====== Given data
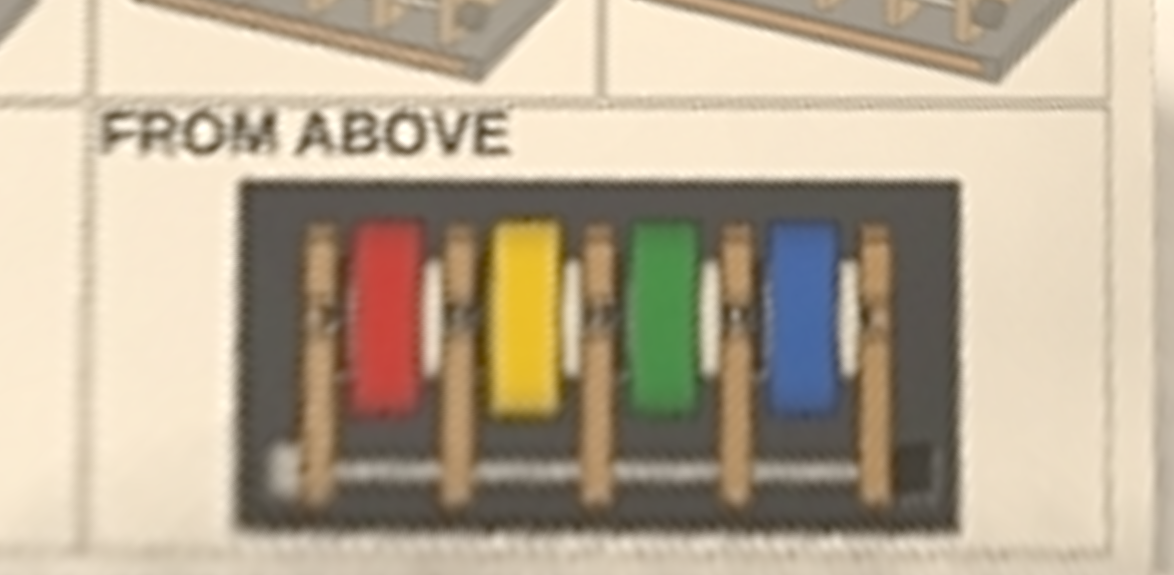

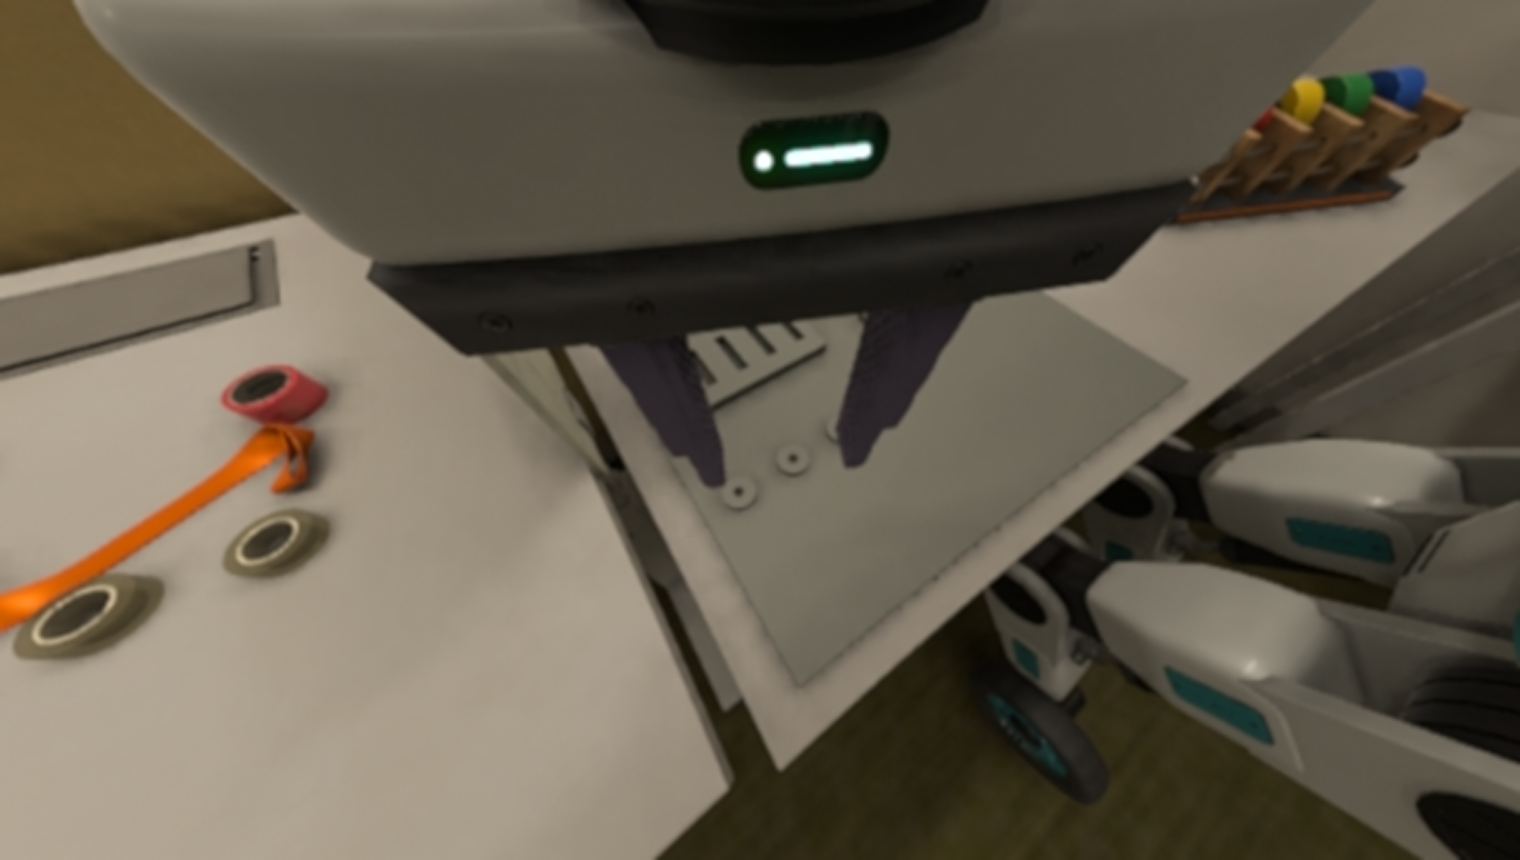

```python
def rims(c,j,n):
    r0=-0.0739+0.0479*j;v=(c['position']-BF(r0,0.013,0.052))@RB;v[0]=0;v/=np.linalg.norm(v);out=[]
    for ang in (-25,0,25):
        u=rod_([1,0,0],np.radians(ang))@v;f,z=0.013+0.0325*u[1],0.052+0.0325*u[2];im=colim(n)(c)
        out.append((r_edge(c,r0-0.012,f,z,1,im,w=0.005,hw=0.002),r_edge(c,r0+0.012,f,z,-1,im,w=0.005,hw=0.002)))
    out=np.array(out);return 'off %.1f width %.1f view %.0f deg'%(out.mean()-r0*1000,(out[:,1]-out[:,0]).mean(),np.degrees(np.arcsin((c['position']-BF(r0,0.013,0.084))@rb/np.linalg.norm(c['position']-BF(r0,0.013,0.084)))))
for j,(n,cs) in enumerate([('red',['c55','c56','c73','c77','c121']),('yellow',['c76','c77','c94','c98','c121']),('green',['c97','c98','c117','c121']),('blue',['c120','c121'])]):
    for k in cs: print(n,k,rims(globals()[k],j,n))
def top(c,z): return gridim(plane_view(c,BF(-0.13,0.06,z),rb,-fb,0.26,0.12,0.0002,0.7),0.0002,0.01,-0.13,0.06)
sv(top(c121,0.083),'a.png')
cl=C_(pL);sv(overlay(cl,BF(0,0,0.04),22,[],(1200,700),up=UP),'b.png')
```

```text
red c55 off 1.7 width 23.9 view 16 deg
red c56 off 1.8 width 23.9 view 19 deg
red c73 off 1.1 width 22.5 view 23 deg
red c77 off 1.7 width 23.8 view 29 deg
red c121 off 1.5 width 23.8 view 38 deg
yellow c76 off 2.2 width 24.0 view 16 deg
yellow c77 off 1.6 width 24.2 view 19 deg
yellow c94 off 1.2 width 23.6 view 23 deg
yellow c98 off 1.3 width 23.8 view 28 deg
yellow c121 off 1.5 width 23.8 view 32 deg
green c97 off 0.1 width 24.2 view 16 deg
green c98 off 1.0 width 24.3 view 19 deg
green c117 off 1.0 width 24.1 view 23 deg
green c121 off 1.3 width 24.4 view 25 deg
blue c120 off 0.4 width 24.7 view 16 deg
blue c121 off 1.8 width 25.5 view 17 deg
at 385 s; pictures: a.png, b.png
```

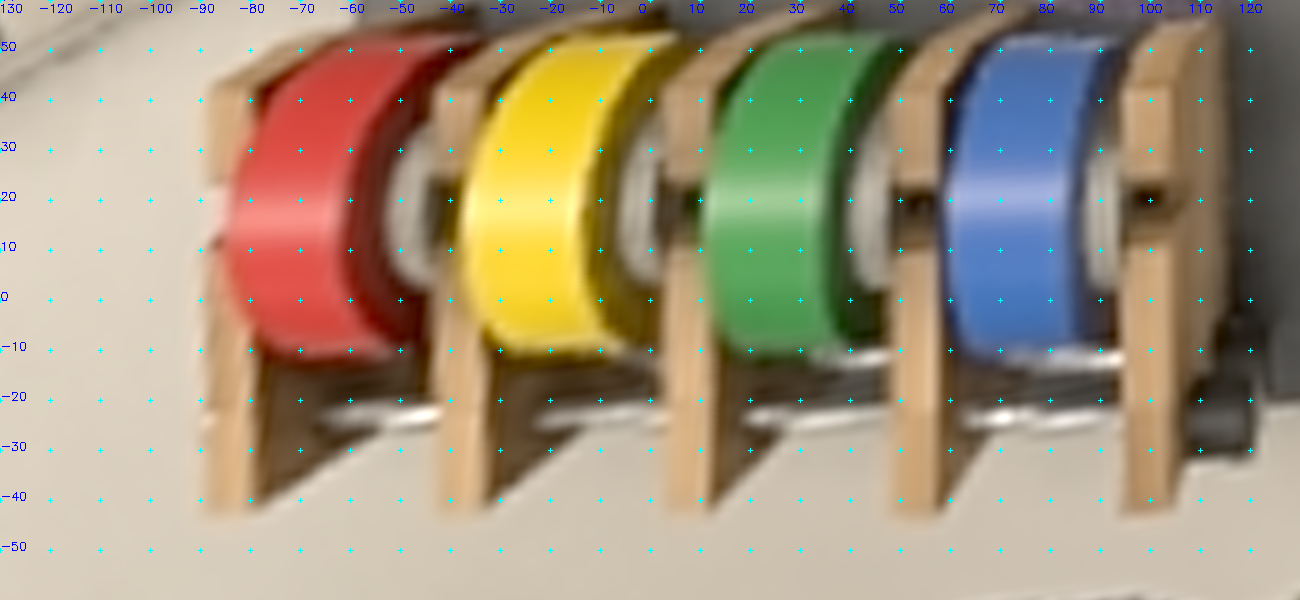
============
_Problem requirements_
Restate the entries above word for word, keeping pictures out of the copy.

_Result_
```python
def rims(c,j,n):
    r0=-0.0739+0.0479*j;v=(c['position']-BF(r0,0.013,0.052))@RB;v[0]=0;v/=np.linalg.norm(v);out=[]
    for ang in (-25,0,25):
        u=rod_([1,0,0],np.radians(ang))@v;f,z=0.013+0.0325*u[1],0.052+0.0325*u[2];im=colim(n)(c)
        out.append((r_edge(c,r0-0.012,f,z,1,im,w=0.005,hw=0.002),r_edge(c,r0+0.012,f,z,-1,im,w=0.005,hw=0.002)))
    out=np.array(out);return 'off %.1f width %.1f view %.0f deg'%(out.mean()-r0*1000,(out[:,1]-out[:,0]).mean(),np.degrees(np.arcsin((c['position']-BF(r0,0.013,0.084))@rb/np.linalg.norm(c['position']-BF(r0,0.013,0.084)))))
for j,(n,cs) in enumerate([('red',['c55','c56','c73','c77','c121']),('yellow',['c76','c77','c94','c98','c121']),('green',['c97','c98','c117','c121']),('blue',['c120','c121'])]):
    for k in cs: print(n,k,rims(globals()[k],j,n))
def top(c,z): return gridim(plane_view(c,BF(-0.13,0.06,z),rb,-fb,0.26,0.12,0.0002,0.7),0.0002,0.01,-0.13,0.06)
sv(top(c121,0.083),'a.png')
cl=C_(pL);sv(overlay(cl,BF(0,0,0.04),22,[],(1200,700),up=UP),'b.png')
```

```text
red c55 off 1.7 width 23.9 view 16 deg
red c56 off 1.8 width 23.9 view 19 deg
red c73 off 1.1 width 22.5 view 23 deg
red c77 off 1.7 width 23.8 view 29 deg
red c121 off 1.5 width 23.8 view 38 deg
yellow c76 off 2.2 width 24.0 view 16 deg
yellow c77 off 1.6 width 24.2 view 19 deg
yellow c94 off 1.2 width 23.6 view 23 deg
yellow c98 off 1.3 width 23.8 view 28 deg
yellow c121 off 1.5 width 23.8 view 32 deg
green c97 off 0.1 width 24.2 view 16 deg
green c98 off 1.0 width 24.3 view 19 deg
green c117 off 1.0 width 24.1 view 23 deg
green c121 off 1.3 width 24.4 view 25 deg
blue c120 off 0.4 width 24.7 view 16 deg
blue c121 off 1.8 width 25.5 view 17 deg
at 385 s; pictures: a.png, b.png
```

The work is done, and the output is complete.